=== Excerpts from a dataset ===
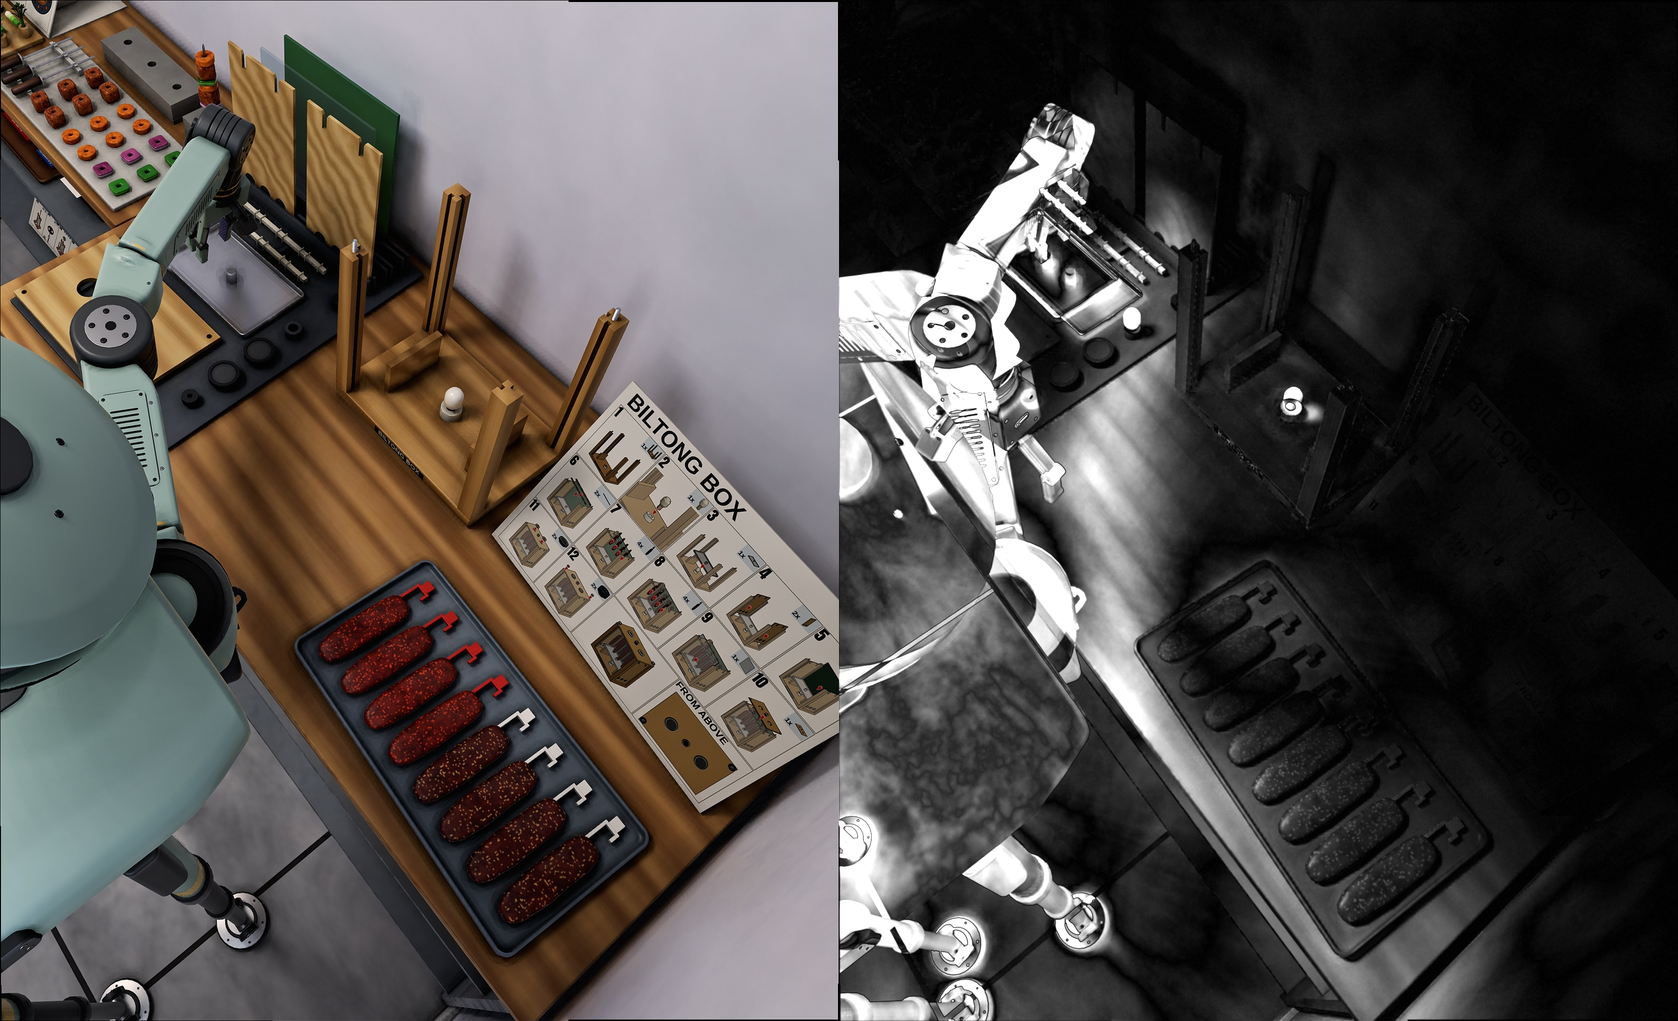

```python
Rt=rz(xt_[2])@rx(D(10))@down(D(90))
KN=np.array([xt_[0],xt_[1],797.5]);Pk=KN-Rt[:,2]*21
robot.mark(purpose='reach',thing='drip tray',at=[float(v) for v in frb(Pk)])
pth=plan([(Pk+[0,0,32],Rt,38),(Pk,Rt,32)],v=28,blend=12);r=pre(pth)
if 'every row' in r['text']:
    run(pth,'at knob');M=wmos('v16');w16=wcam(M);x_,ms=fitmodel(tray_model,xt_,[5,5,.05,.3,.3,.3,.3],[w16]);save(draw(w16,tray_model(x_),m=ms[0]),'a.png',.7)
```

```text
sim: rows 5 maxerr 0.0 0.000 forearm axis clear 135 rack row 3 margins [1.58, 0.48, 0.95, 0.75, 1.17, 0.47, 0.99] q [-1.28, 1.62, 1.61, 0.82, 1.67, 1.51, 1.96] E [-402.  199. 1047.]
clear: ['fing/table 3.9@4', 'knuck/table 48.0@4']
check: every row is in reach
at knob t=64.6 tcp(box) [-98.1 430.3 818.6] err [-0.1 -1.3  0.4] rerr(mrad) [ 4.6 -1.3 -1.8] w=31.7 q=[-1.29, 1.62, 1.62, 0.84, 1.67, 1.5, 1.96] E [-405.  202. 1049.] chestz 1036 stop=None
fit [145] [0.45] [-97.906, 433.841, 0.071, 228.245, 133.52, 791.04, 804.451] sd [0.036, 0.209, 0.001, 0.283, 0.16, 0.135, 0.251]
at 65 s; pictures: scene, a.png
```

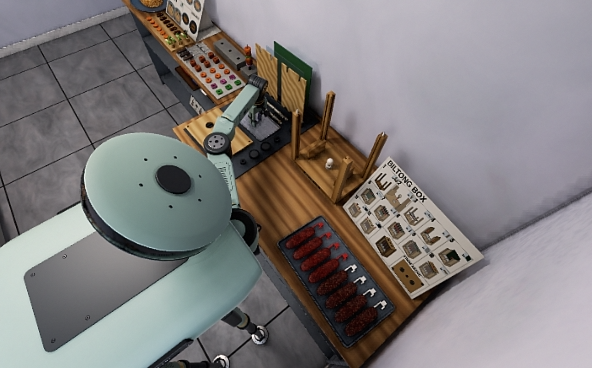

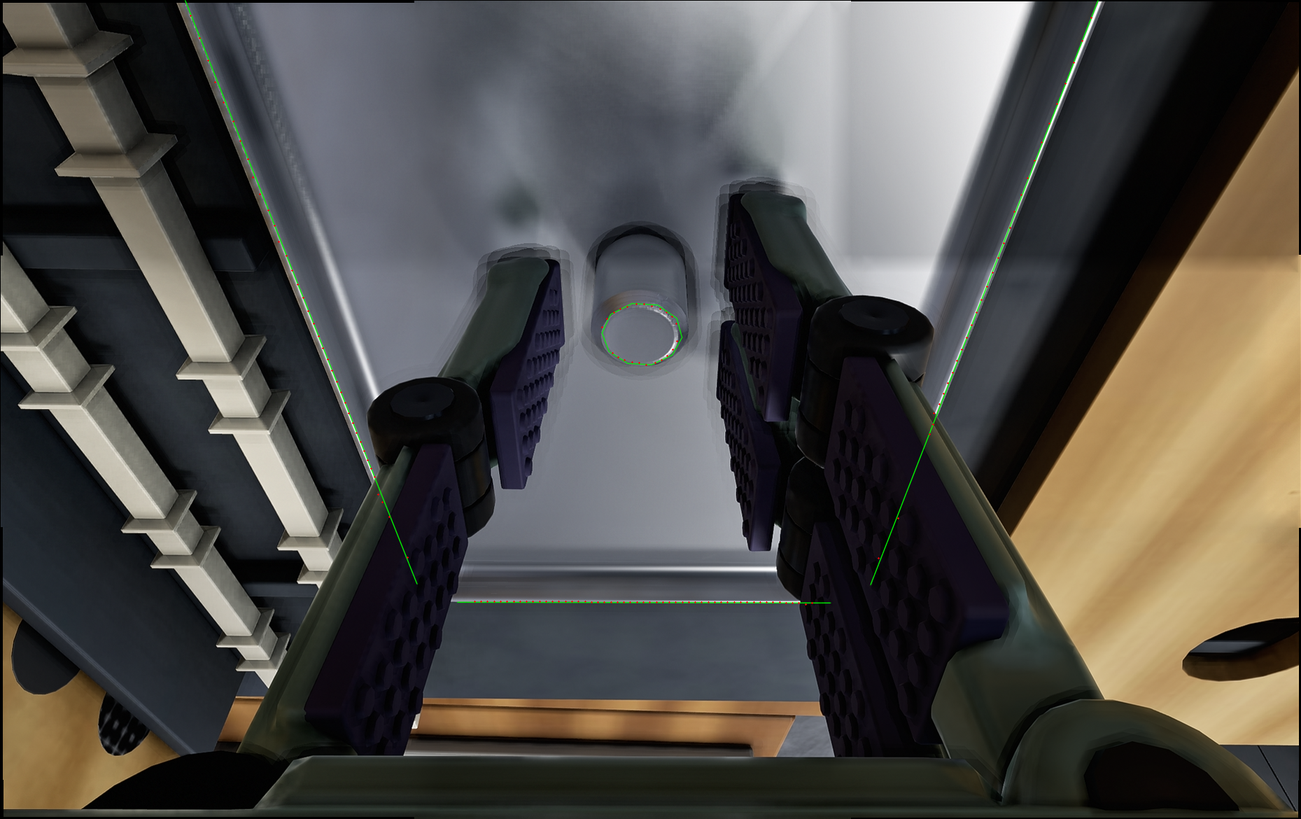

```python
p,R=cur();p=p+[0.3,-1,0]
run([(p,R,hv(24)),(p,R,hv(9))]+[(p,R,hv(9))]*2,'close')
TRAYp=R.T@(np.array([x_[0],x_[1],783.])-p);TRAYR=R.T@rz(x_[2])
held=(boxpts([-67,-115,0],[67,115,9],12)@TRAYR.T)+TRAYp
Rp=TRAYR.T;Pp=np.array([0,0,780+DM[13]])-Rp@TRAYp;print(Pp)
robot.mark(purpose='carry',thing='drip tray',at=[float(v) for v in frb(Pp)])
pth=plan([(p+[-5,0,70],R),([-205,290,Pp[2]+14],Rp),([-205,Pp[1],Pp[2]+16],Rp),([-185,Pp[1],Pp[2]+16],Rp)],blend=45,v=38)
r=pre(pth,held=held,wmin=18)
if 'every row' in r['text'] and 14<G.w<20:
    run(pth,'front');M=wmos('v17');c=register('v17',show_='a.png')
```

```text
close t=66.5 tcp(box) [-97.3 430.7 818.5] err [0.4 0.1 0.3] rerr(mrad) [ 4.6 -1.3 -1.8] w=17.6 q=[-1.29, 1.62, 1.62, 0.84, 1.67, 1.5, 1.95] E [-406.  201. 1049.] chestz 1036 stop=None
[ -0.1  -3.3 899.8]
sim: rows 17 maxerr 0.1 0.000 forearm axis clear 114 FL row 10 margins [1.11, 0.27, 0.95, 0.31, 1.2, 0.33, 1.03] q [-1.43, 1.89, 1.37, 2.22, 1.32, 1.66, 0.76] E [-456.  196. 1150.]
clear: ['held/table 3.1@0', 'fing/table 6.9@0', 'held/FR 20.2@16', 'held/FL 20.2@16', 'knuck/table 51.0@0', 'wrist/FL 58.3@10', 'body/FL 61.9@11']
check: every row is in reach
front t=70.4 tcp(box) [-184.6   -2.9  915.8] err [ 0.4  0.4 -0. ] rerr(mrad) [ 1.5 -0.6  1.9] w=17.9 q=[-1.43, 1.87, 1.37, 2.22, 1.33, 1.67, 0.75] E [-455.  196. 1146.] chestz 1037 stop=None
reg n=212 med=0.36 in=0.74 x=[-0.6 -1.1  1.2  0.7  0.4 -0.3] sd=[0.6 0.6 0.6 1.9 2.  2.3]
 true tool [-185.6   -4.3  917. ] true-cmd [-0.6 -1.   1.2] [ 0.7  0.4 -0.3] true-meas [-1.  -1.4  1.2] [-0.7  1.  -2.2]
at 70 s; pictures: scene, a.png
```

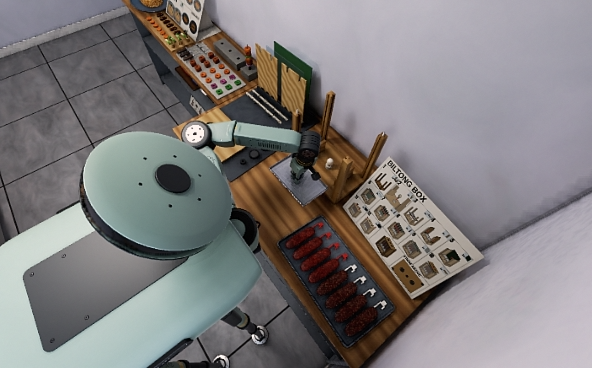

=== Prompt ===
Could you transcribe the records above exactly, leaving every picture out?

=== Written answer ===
```python
Rt=rz(xt_[2])@rx(D(10))@down(D(90))
KN=np.array([xt_[0],xt_[1],797.5]);Pk=KN-Rt[:,2]*21
robot.mark(purpose='reach',thing='drip tray',at=[float(v) for v in frb(Pk)])
pth=plan([(Pk+[0,0,32],Rt,38),(Pk,Rt,32)],v=28,blend=12);r=pre(pth)
if 'every row' in r['text']:
    run(pth,'at knob');M=wmos('v16');w16=wcam(M);x_,ms=fitmodel(tray_model,xt_,[5,5,.05,.3,.3,.3,.3],[w16]);save(draw(w16,tray_model(x_),m=ms[0]),'a.png',.7)
```

```text
sim: rows 5 maxerr 0.0 0.000 forearm axis clear 135 rack row 3 margins [1.58, 0.48, 0.95, 0.75, 1.17, 0.47, 0.99] q [-1.28, 1.62, 1.61, 0.82, 1.67, 1.51, 1.96] E [-402.  199. 1047.]
clear: ['fing/table 3.9@4', 'knuck/table 48.0@4']
check: every row is in reach
at knob t=64.6 tcp(box) [-98.1 430.3 818.6] err [-0.1 -1.3  0.4] rerr(mrad) [ 4.6 -1.3 -1.8] w=31.7 q=[-1.29, 1.62, 1.62, 0.84, 1.67, 1.5, 1.96] E [-405.  202. 1049.] chestz 1036 stop=None
fit [145] [0.45] [-97.906, 433.841, 0.071, 228.245, 133.52, 791.04, 804.451] sd [0.036, 0.209, 0.001, 0.283, 0.16, 0.135, 0.251]
at 65 s; pictures: scene, a.png
```



```python
p,R=cur();p=p+[0.3,-1,0]
run([(p,R,hv(24)),(p,R,hv(9))]+[(p,R,hv(9))]*2,'close')
TRAYp=R.T@(np.array([x_[0],x_[1],783.])-p);TRAYR=R.T@rz(x_[2])
held=(boxpts([-67,-115,0],[67,115,9],12)@TRAYR.T)+TRAYp
Rp=TRAYR.T;Pp=np.array([0,0,780+DM[13]])-Rp@TRAYp;print(Pp)
robot.mark(purpose='carry',thing='drip tray',at=[float(v) for v in frb(Pp)])
pth=plan([(p+[-5,0,70],R),([-205,290,Pp[2]+14],Rp),([-205,Pp[1],Pp[2]+16],Rp),([-185,Pp[1],Pp[2]+16],Rp)],blend=45,v=38)
r=pre(pth,held=held,wmin=18)
if 'every row' in r['text'] and 14<G.w<20:
    run(pth,'front');M=wmos('v17');c=register('v17',show_='a.png')
```

```text
close t=66.5 tcp(box) [-97.3 430.7 818.5] err [0.4 0.1 0.3] rerr(mrad) [ 4.6 -1.3 -1.8] w=17.6 q=[-1.29, 1.62, 1.62, 0.84, 1.67, 1.5, 1.95] E [-406.  201. 1049.] chestz 1036 stop=None
[ -0.1  -3.3 899.8]
sim: rows 17 maxerr 0.1 0.000 forearm axis clear 114 FL row 10 margins [1.11, 0.27, 0.95, 0.31, 1.2, 0.33, 1.03] q [-1.43, 1.89, 1.37, 2.22, 1.32, 1.66, 0.76] E [-456.  196. 1150.]
clear: ['held/table 3.1@0', 'fing/table 6.9@0', 'held/FR 20.2@16', 'held/FL 20.2@16', 'knuck/table 51.0@0', 'wrist/FL 58.3@10', 'body/FL 61.9@11']
check: every row is in reach
front t=70.4 tcp(box) [-184.6   -2.9  915.8] err [ 0.4  0.4 -0. ] rerr(mrad) [ 1.5 -0.6  1.9] w=17.9 q=[-1.43, 1.87, 1.37, 2.22, 1.33, 1.67, 0.75] E [-455.  196. 1146.] chestz 1037 stop=None
reg n=212 med=0.36 in=0.74 x=[-0.6 -1.1  1.2  0.7  0.4 -0.3] sd=[0.6 0.6 0.6 1.9 2.  2.3]
 true tool [-185.6   -4.3  917. ] true-cmd [-0.6 -1.   1.2] [ 0.7  0.4 -0.3] true-meas [-1.  -1.4  1.2] [-0.7  1.  -2.2]
at 70 s; pictures: scene, a.png
```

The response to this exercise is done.